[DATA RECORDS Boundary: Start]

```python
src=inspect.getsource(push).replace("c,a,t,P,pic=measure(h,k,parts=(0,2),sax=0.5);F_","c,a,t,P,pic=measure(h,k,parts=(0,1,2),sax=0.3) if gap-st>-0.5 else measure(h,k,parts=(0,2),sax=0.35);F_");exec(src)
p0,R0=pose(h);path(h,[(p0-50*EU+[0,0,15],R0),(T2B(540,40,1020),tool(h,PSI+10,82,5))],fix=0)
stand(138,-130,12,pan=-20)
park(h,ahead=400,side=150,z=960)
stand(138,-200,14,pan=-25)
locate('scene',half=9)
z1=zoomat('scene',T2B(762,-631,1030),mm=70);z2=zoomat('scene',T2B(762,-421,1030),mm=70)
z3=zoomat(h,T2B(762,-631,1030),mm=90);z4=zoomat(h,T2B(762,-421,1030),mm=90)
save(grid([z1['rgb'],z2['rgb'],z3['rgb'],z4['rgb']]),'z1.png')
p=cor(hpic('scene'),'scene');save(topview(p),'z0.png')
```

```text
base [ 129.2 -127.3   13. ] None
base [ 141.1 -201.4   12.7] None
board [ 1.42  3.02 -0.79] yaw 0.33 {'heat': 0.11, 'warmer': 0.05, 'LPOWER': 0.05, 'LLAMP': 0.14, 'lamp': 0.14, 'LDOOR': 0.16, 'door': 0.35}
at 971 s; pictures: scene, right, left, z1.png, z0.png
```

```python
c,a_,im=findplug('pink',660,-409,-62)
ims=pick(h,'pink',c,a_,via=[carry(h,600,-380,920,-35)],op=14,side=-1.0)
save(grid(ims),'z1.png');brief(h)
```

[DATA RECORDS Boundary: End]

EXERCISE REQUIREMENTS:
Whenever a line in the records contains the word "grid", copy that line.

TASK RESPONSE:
save(grid([z1['rgb'],z2['rgb'],z3['rgb'],z4['rgb']]),'z1.png')
save(grid(ims),'z1.png');brief(h)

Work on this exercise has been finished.